When I have a meal I have to picture the miniature shark swimming around all my arteries, eating up all the rubbish and moving so fast he knocks off bits of fat. As Sharky eats he gets smaller and smaller, so he keeps on eating even more.
Lesley said I should try and imagine him when I am eating at work, one of the places I find it hard to try and slow down my shovelling.
During the week I am usually pushing food in with one hand and typing with the other, which is probably one of my main difficulties.
I also met my subconscience, who unfortunately doesn’t have a name but is very pretty none the less.
When I went into hypnosis on Thursday Lesley wanted to talk to my subconscious rather than me so I had to imagine it coming forward.
While those two were chatting away like old friends, I was sort of half aware of what was happening. Sort of like being half asleep in front of the television- you know what programme is on but not a lot else.
At the end Lesley asked me to thank my subconscience for popping in for a chat and I gave it a hug. It sounds bizarre but I could actually feel my arms going around this soft pink thing. It felt nice.
Now I am typing out what happened and reading it back, it does all seem pretty crazy, but trust me, it is working.
I’ve been warned not to weigh myself for a month but I am already noticing a difference in how my clothes fit and I know I am not snacking in between meals, popping out for a chocolate bar and all those other bad habits I used to do.
Don’t get me wrong. I am nowhere nearly saintly, but the trick is not to eat 10 burgers and pizzas just because I fell off the wagon and munched a few sweets.
I am feeling really positive about this whole experiment and I am keeping my fingers crossed.
Roll on summer. I cannot wait to wear a bikini and look like a human rather than a ball of dough covered in dental floss.
IN WHAT might turn out to be either one of the best or worst decisions of my life, I have again volunteered go undercover in the name of news.

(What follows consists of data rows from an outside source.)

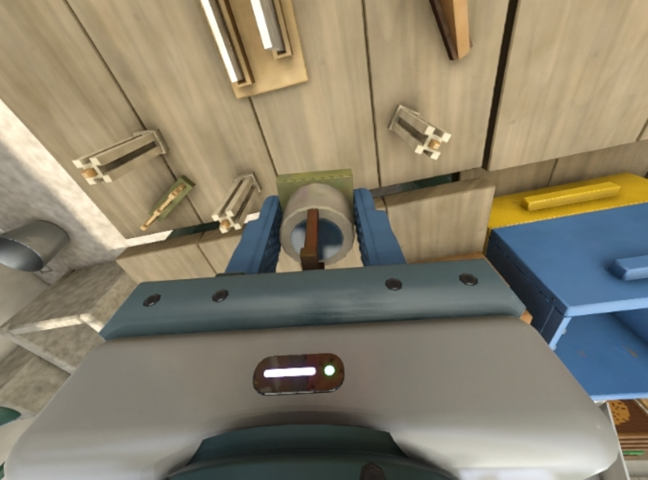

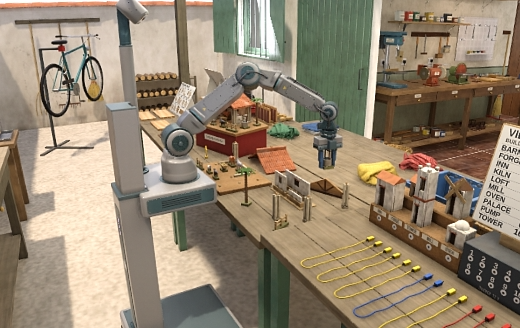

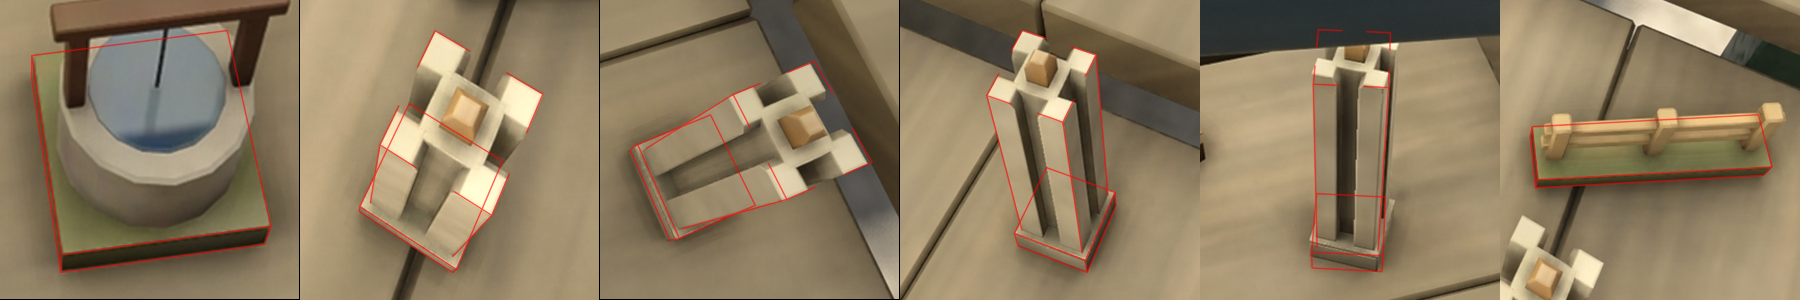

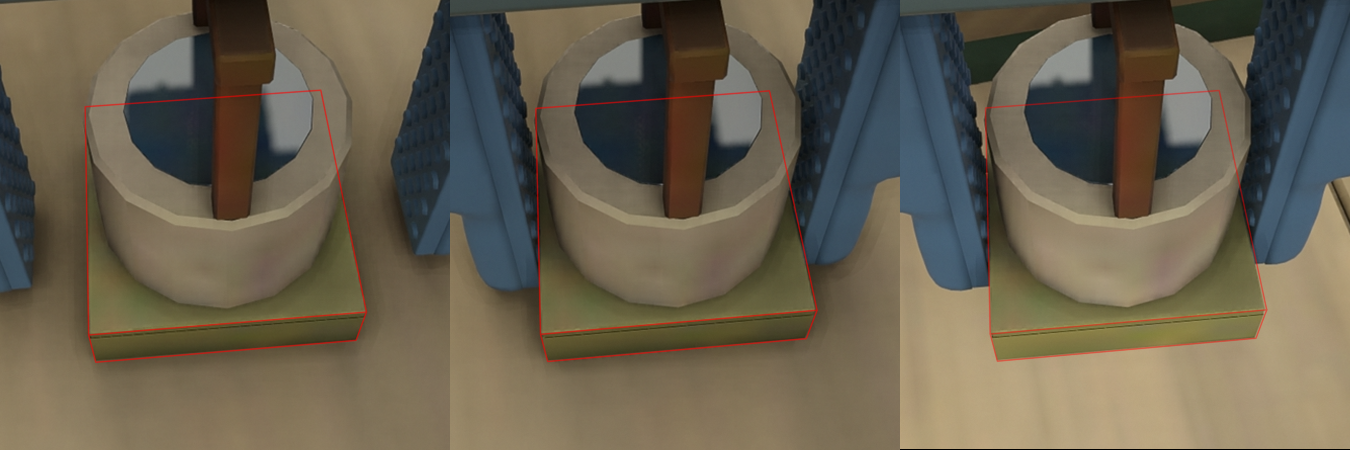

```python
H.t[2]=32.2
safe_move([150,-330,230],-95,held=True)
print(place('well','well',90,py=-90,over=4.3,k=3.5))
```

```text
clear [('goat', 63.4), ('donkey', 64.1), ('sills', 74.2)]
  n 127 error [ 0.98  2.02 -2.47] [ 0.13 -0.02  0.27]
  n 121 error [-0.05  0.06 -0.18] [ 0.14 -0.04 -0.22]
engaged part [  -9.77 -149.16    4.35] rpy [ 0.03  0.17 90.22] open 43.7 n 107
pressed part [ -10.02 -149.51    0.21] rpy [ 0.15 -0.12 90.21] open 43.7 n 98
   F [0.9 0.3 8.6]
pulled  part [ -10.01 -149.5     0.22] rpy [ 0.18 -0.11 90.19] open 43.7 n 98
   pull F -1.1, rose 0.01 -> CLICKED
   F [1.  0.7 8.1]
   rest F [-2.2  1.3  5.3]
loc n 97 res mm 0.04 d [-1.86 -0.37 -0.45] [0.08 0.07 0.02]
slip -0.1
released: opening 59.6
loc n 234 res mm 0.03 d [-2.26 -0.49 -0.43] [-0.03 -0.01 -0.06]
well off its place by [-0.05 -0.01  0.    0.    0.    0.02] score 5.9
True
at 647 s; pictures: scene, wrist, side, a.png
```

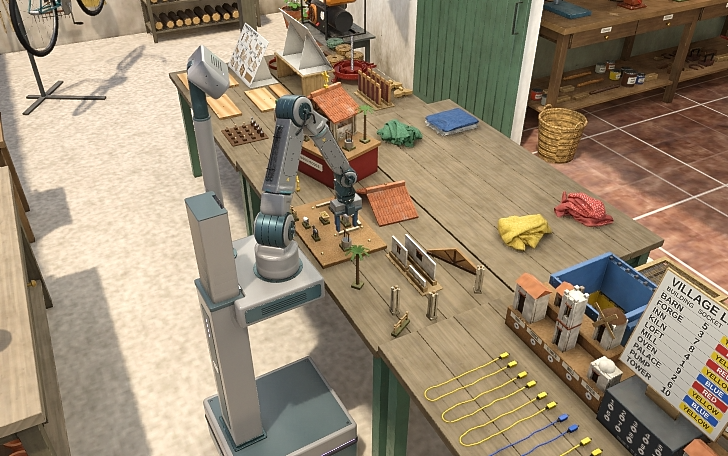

After filming myself looking after a robot baby that cried into the wee hours (video elsewhere on this website), I decided to try to lose the weight I seem to have gained since getting a desk job.
Aiming to regain my hourglass figure, I went along to my first hypnotherapy session with Lesley.
After hearing an outline of the process I was asked a series of questions to identify the root of my problem (I think chocolate and cakes had a lot to do with it), before being told to visualise the body I want.
I do count myself lucky in the fact my editor hasn't asked for a before and after photograph like they do on television. I think me in my pants followed by a picture of my head super-imposed onto Catherine Zeta-Jones' body would probably lower our circulation figures.
Then came the part I was actually very nervous about- the hypnosis. I was told to lie on a couch but fortunately there wasn't a pocket watch in sight.
It is a very strange feeling being hypnotised. It is like being half in a dream and half listening to the other person. Sort of like geography A-level.
Lesley told me to imagine my body sinking deeper into the seat (which probably actually happened - bearing in mind the reason I was there). I had to close my eyes and imagine I was in a garden, and with each step I took towards the lawn, I had to imagine my body getting heavy.
The actual hypnotherapy, in which Lesley spoke about positive thinking and expelling negative thoughts, seemed to last about five minutes - but looking at the clock, I realised almost an hour had slipped by.
I don't really remember what happened during the hypnosis but when I came out of it my body felt like a balloon, very light and floaty, like a really nice head rush.
Since the session, I have noticed a significant decrease in the amount of chocolate I have been eating, my weakness being Galaxy and white chocolate.
I've been told the thing about hypnotherapy is to have a positive attitude and believe it is going to work, and I do. I really want it to work so by the time my summer holidays come along I can sunbathe on the beach without lifeguards thinking a beached whale has become stuck on the sand.
Only time will tell....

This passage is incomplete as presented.